Почти целиком теперь отдаваясь «Борису», изредка Пушкин все же набрасывал и строфы романа, бегло, легко рисуя свою деревенскую жизнь. Это никак не походило на какие-нибудь записи или «зарисовки»: его ничто не стесняло. Как бы сквозь некий волшебный фильтр проходили эти впечатления дней и, вступая затем в соприкосновение друг с другом, обретали они новую жизнь, где все было легче, воздушней, но, странно сказать, и весомей, то есть богаче и ёмче. И ничего, что не все было как было: все подлинно.

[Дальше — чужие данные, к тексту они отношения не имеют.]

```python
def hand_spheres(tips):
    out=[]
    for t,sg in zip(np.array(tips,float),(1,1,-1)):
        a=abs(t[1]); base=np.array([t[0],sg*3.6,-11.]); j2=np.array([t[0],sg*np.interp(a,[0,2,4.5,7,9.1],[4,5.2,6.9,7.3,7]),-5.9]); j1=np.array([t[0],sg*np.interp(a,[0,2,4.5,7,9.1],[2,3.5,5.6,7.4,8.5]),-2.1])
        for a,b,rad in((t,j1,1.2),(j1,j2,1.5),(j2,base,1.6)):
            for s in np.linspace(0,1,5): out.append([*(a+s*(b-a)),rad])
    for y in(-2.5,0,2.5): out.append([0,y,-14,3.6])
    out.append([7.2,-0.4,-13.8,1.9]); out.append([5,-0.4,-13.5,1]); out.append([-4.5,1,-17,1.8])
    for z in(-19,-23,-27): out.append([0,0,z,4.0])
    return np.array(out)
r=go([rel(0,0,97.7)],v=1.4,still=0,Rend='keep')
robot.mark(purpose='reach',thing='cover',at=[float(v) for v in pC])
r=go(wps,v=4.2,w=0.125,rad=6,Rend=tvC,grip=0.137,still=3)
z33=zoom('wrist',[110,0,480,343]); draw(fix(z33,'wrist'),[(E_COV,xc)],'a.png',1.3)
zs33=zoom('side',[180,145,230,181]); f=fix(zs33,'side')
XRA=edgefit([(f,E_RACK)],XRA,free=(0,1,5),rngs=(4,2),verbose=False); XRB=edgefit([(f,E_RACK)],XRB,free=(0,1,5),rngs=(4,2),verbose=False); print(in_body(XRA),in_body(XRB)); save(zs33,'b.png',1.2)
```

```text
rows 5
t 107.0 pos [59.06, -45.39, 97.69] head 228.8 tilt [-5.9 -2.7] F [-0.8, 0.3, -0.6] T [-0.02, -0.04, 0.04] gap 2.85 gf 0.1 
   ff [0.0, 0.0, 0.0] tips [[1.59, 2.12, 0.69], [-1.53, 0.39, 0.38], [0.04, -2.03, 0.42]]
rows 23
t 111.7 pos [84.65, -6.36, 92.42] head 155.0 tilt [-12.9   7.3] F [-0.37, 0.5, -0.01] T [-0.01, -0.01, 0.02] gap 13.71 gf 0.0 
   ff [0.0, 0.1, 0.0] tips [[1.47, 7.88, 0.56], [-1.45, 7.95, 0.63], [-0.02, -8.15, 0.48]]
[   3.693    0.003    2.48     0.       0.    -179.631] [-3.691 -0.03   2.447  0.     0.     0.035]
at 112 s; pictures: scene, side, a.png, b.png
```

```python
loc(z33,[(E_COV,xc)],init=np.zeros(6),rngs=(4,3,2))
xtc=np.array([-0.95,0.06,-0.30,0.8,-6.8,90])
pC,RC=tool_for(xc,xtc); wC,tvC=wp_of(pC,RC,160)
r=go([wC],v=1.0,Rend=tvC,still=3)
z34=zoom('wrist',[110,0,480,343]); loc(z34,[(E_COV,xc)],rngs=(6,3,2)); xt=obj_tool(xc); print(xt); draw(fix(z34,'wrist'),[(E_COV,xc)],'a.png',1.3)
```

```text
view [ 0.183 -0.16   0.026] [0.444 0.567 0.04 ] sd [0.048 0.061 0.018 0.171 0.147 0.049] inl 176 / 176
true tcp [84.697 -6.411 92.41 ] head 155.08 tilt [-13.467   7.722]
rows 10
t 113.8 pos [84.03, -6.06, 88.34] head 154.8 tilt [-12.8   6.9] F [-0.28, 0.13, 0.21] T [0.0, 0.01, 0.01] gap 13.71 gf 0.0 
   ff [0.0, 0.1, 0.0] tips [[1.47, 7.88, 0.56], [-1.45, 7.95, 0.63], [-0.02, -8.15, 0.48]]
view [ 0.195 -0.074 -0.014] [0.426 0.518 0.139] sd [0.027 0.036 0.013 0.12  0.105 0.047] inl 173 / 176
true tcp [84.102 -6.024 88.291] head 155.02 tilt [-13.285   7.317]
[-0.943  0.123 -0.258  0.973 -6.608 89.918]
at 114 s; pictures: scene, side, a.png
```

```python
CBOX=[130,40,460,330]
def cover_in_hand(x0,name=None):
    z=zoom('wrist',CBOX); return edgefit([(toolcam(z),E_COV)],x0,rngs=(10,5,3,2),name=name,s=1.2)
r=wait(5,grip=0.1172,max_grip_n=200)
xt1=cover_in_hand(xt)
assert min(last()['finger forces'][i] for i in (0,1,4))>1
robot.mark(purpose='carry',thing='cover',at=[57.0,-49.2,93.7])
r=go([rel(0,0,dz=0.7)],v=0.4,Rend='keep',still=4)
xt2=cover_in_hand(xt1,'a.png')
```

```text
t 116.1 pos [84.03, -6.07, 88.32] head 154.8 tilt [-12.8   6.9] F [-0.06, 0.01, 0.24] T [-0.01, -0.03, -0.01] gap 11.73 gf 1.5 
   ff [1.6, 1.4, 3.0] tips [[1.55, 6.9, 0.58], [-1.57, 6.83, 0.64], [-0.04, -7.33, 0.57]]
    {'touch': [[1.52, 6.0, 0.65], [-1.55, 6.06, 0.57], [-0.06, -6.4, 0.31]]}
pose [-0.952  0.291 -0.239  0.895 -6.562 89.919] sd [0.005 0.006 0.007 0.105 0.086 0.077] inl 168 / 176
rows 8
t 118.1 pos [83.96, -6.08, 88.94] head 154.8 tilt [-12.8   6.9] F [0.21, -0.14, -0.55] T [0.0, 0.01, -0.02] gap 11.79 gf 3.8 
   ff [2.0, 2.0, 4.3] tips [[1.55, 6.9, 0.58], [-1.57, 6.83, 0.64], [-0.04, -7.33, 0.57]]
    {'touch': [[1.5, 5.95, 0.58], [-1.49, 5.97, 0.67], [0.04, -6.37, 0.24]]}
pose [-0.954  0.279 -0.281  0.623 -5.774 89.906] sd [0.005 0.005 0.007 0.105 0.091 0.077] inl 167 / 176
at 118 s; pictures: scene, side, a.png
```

И весь «Онегин» его протекал и развивался в задуманном плане, и хотя в нем «музе» его не было места, все ж и она принесла эти краткие свежие строчки:
Так он спрятал даже глаза ее – серые, северные.
Но до чего и весь быт здесь иной, чем на юге! Там новые земли и новые города и быт еще не обжил сам себя. А где город и давний, как Кишинев, там полная ломка старого быта. Здесь же он давний и неизменный и дышит такою спокойной глубокою древностью. Длинный Великий пост напоминал ему детство, когда в ночь со среды на четверг четвертой недели надо было ухитриться подслушать, как пост «ломается».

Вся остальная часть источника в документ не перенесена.